Overview of Debt Instruments

Financing Arrangements — As of December 31, 2022, total debt, net of discount and deferred financing costs, was approximately $585.3 million, comprised of our $638.5 million aggregate principal amount of the 12.00% Notes and no outstanding borrowings under our Bank Credit Facility. We were in compliance with all debt covenants at December 31, 2022. For additional details on our debt, see Part IV, Item 15. Exhibits and Financial Statement Schedules — Note 7 — Debt.

Bank Credit Facility – matures March 2027 — We maintain a Bank Credit Facility with a syndicate of financial institutions. The Bank Credit Facility provides for determination of the borrowing base based on our proved producing reserves and a portion of our proved undeveloped reserves. The borrowing base is redetermined by the lenders at least semi-annually during the second quarter and fourth quarter each year.
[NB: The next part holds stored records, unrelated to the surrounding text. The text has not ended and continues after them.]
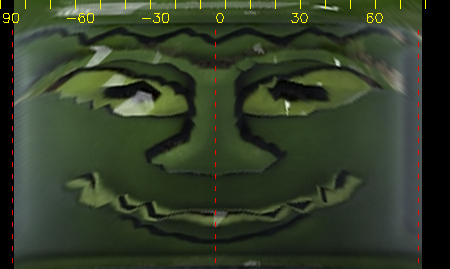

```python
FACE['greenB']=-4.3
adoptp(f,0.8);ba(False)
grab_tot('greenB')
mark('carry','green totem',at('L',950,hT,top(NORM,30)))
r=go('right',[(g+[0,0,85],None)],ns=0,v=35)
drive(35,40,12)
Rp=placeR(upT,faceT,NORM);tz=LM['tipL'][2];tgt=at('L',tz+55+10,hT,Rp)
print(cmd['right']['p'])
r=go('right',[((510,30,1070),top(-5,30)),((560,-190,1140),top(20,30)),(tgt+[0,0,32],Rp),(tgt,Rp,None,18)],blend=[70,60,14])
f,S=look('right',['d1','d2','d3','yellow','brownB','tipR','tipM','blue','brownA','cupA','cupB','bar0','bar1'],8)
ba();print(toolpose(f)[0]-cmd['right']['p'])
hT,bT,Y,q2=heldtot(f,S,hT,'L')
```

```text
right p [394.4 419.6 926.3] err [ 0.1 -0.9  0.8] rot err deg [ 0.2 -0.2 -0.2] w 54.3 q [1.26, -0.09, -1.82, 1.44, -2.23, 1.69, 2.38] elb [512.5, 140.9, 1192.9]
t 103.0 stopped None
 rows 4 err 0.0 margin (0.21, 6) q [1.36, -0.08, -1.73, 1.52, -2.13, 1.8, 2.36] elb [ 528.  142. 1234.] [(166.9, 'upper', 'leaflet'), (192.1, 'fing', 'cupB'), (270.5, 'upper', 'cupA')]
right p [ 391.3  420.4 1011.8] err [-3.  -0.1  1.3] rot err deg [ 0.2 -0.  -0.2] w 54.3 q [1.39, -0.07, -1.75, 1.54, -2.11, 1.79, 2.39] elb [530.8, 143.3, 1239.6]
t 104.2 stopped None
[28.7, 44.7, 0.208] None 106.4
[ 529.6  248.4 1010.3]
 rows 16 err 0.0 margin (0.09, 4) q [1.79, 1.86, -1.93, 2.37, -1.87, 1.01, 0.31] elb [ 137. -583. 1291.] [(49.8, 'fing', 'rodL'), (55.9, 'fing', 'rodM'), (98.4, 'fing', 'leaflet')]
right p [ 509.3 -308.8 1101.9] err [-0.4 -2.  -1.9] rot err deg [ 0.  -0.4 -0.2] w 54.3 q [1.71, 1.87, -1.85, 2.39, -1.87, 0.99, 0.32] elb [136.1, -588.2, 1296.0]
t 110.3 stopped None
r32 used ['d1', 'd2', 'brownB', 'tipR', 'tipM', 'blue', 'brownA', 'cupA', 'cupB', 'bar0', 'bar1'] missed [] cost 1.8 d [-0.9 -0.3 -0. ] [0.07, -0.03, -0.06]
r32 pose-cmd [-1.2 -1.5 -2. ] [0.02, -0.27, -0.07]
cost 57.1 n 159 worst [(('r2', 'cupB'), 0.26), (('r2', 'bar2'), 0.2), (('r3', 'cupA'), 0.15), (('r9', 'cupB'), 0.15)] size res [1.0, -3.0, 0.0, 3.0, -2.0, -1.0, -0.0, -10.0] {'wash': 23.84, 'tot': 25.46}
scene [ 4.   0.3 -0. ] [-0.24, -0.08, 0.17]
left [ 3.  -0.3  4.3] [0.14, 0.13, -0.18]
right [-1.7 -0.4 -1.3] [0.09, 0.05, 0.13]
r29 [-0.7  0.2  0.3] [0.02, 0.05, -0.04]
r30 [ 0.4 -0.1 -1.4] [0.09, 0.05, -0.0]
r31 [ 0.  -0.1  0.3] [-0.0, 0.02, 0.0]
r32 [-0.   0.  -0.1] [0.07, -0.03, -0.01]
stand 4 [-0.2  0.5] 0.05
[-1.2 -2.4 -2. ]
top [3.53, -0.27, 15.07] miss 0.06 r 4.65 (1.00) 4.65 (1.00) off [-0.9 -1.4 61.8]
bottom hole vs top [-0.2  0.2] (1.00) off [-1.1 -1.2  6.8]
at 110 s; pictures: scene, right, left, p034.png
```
For additional details on our Bank Credit Facility, see Part IV, Item 15. Exhibits and Financial Statement Schedules — Note 7 — Debt.

12.00% Second-Priority Senior Secured Notes—due January 2026 The 12.00% Notes were issued pursuant to an indenture dated January 4, 2021 and the first supplemental indenture dated January 14, 2021 between Talos Energy Inc. (the “Parent Guarantor”); Talos Production Inc. (the “Issuer”); the Subsidiary Guarantors (defined below); and Wilmington Trust, National Association, as trustee and collateral agent. The 12.00% Notes rank pari passu in right of payment and constitute a single class of securities for all purposes under the indentures. The 12.00% Notes are secured on a second-priority senior secured basis by liens on substantially the same collateral as the Issuer’s existing first-priority obligations under its Bank Credit Facility. The 12.00% Notes mature on January 15, 2026 and have interest payable semi-annually each January 15 and July 15. We made an interest payment of $38.7 million on January 17, 2023. For additional details on the 12.00% Notes, see Part IV, Item 15. Exhibits and Financial Statement Schedules — Note 7 — Debt.
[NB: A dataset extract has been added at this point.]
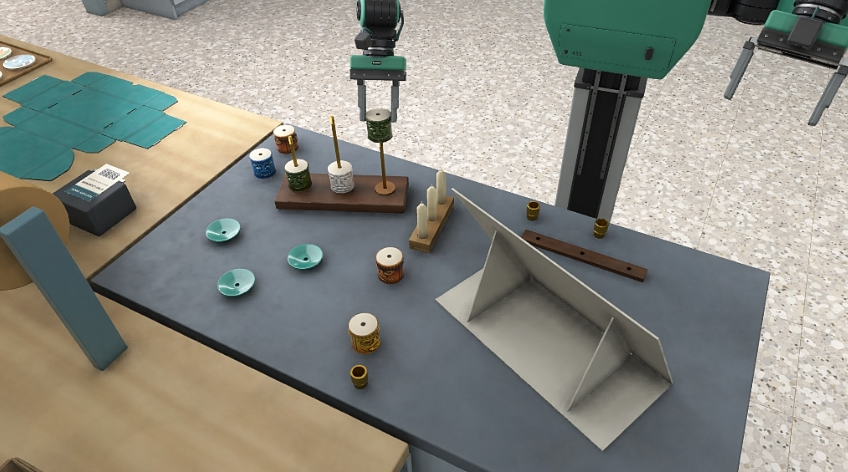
Redemption of the 11.00% Second-Priority Senior Secured Notes—due April 2022 On January 13, 2021, we redeemed the 11.00% Notes using the proceeds from the issuance of the 12.00% Notes. For additional details on this redemption, see Part IV, Item 15. Exhibits and Financial Statement Schedules — Note 7 — Debt.

7.50% Senior Notes – redeemed May 2022 — The 7.50% Senior Notes due 2022 (“7.50% Senior Notes”) matured and were redeemed on May 31, 2022. For additional details on the 7.50% Senior Notes, see Part IV, Item 15. Exhibits and Financial Statement Schedules — Note 7 — Debt.

EnVen’s 11.75% Senior Secured Second Lien Notes—due April 2026 — On February 13, 2023, in conjunction with the closing of the EnVen Acquisition, the Company assumed EnVen’s 11.75% Senior Secured Second Lien Notes due 2026 (the “EnVen Second Lien Notes”) with a principal amount of $257.5 million. The EnVen Second Lien Notes will mature on April 15, 2026 and interest accrues and is to be paid semi-annually in cash in arrears on April 15th and October 15th of each year. The indenture governing the EnVen Second Lien Notes requires the redemption of $15.0 million of the principal amount outstanding at par value on April 15th and October 15th of each year. For additional details on the EnVen Second Lien Notes, see Part IV, Item 15. Exhibits and Financial Statement Schedules — Note 7 — Debt.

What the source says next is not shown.